The Supreme Court is said to be close to a decision on the future of one provision of the Voting Rights Act that could simplify elections, speed up the unreasonably long process of redistricting, and reduce government expense in nine state’s where the provision is applied – including Mississippi. Adopted by Congress during the height of the American civil rights struggle, Section 5 of the 1965 Voting Rights Act identified states and localities with a history of race-based voter discrimination and mandated that those “covered jurisdictions” must obtain federal approval or “preclearance” from the U.S. Justice Department before making changes to any state or local voting laws or districts. Without question, at the time Section 5 was adopted in 1965, Mississippi’s track record on civil rights in general and voting rights in particular was nothing short of abysmal and shameful. But that was almost a half-century ago and times have changed in Mississippi.

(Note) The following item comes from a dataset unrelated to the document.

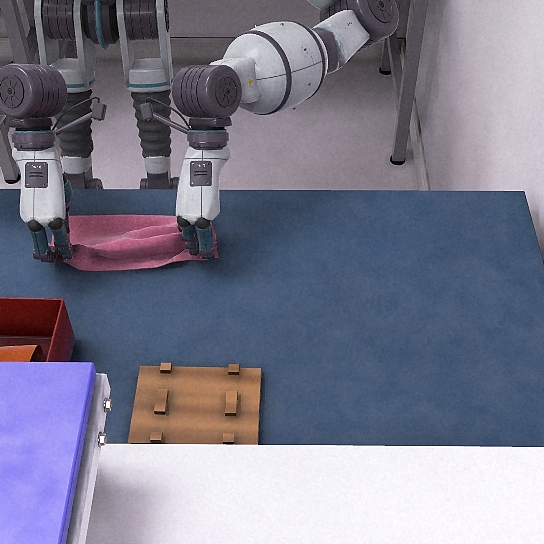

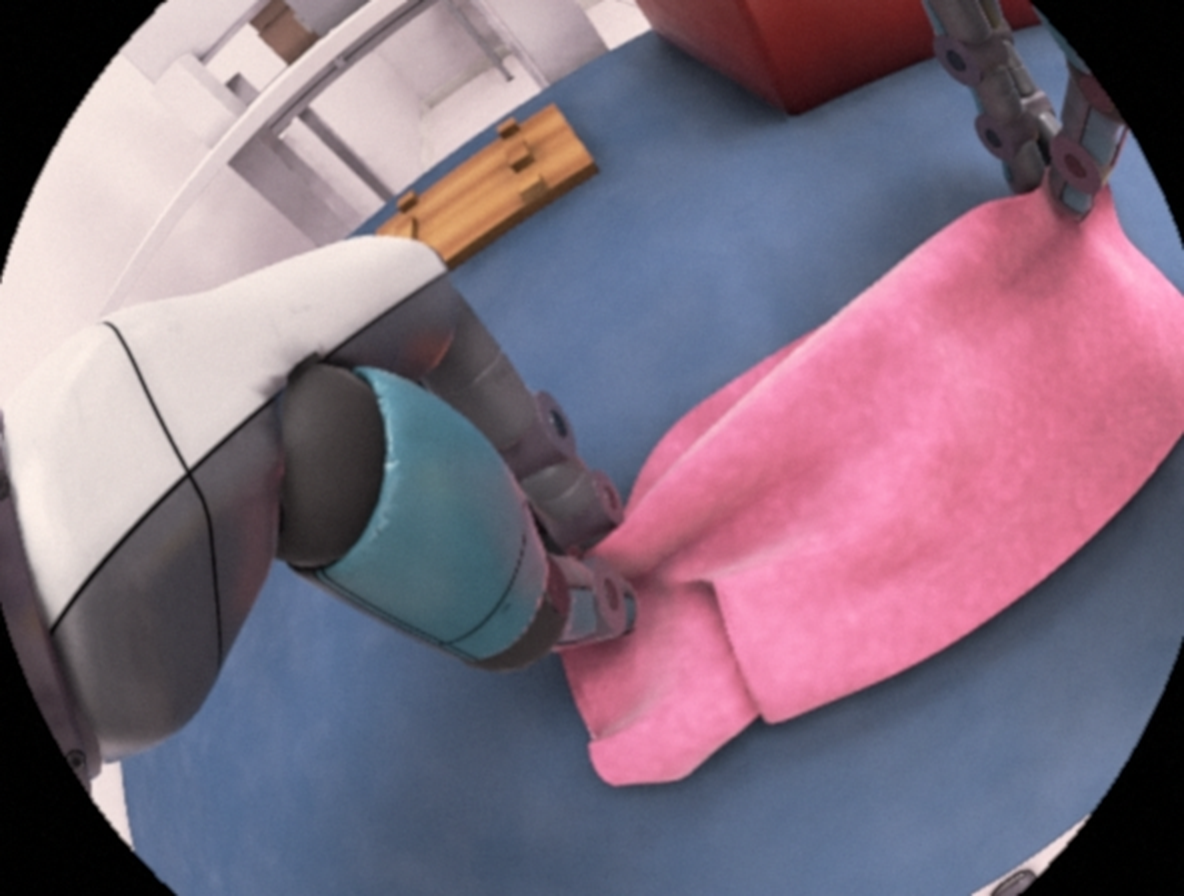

The Voting Right Act provided extensive federal oversight of elections administration in states with “a history of discriminatory voting practices” (which the act specified as the ‘covered jurisdictions’) and despite the passage of 48 years, the highest percentage of black voters in the country, and the largest number of black elected officials of any state in the union, Mississippi election law changes are still subject to federal preclearance — just as they are in the rest of the “covered jurisdictions.”
The nation’s highest court is considering the case of Shelby County, Ala., which is arguing that the preclearance requirement encroaches on state’s rights and that preclearance can no longer be demonstrated to be necessary to assure fair elections in Alabama.
In 2009, Chief Justice John Roberts indicated that the court’s conservative majority might consider narrowing or eliminating Section 5 when he wrote in the Northwest Austin Municipal Utility District case out of Texas: “Things have changed in the South. Voter turnout and registration rates now approach parity. Blatantly discriminatory evasions of federal decrees are rare. And minority candidates hold office at unprecedented levels.”